Space enthusiasts will know – it’s easy to get caught up in a plethora of fascinating developments, from missions to the lunar surface to new discoveries in exoplanet science. But what really excites me as an astronomer right now is a largely overlooked development here on Earth that could have profound implications for how we understand the evolution of life on our planet and one of its most unique features: our oceans.
What’s to come with little fanfare Vera C. Rubin Observatory in Chile marked an important construction milestone on April 27th. workers on the Telescope We added a reflective coating to the primary mirror, giving it the ability to capture light from extremely dark objects in the night sky that we cannot currently regularly see.
With this crucial component of one of Earth’s most powerful telescopes, we can address a question that has puzzled scientists for decades: Where did our oceans come from??
Related: How did the earth get its water? Scientists are now looking for clues in “hyperactive comets.”
We know that Earth’s oceans were a key component in the evolution of life, but we are still not sure how they evolved. Some of us think our oceans were delivered to us by ice Comets And Asteroids from further out in the solar system. Likewise, recently discovered interstellar objects such as ‘Oumuamua and 2I/Borisov could tell us how oceans get to planets around other stars.

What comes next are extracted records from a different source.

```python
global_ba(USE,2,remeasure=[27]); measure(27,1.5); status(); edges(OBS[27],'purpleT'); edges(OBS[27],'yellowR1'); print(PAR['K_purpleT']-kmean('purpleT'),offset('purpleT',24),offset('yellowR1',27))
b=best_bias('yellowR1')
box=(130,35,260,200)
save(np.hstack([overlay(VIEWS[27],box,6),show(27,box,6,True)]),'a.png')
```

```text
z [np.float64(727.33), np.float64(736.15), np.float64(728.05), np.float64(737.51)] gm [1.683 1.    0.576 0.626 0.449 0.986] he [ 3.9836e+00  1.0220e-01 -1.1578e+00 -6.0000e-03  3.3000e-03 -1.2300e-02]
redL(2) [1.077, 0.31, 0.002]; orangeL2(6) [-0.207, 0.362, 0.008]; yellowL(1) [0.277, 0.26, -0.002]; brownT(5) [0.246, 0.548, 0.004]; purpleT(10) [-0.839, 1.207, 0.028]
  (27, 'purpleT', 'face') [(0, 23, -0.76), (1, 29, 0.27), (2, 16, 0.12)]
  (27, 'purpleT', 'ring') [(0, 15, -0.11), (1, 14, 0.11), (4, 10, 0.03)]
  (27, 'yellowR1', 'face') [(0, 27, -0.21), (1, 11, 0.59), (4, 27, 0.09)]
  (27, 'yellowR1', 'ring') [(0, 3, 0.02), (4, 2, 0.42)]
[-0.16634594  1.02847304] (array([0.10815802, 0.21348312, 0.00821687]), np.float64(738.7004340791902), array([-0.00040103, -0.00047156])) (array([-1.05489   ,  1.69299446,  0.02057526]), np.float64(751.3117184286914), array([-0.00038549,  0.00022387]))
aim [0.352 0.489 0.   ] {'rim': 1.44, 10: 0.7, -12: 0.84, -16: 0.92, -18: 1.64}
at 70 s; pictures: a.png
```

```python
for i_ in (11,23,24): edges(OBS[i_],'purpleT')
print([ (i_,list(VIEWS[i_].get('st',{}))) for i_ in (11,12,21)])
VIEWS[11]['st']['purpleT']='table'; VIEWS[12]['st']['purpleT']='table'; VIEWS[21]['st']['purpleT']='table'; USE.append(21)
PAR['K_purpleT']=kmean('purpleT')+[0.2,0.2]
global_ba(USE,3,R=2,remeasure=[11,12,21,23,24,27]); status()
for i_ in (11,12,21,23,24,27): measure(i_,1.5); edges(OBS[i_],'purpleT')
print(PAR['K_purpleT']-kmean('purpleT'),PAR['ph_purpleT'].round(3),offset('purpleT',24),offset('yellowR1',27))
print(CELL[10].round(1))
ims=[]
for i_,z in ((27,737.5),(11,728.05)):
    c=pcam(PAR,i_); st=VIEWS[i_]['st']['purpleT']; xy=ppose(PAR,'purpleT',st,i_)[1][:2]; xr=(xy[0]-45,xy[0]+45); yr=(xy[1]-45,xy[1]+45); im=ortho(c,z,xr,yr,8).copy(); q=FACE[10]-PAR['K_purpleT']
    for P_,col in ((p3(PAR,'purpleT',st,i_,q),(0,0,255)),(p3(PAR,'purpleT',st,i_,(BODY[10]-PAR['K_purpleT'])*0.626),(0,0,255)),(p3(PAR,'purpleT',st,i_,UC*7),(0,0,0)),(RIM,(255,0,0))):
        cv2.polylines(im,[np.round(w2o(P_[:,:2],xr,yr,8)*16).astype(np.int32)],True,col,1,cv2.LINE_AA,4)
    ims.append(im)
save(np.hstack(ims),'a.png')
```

Certain chemical properties of Earth’s oceans do not resemble what we would expect if the water were present at the time of Earth’s formation. Astronomers believe that water must have been supplied after Earth formed, possibly by comets formed in the far corners of the solar system Kuiper belt or Oort cloud. However, if the European Space Agency (ESA) Rosetta mission The measured properties of the water on Comet 67P/Churyumov-Gerasimenko did not match those of our oceans.
Part of the answer may lie in learning more about one of the biggest new mysteries in the solar system: dark comets.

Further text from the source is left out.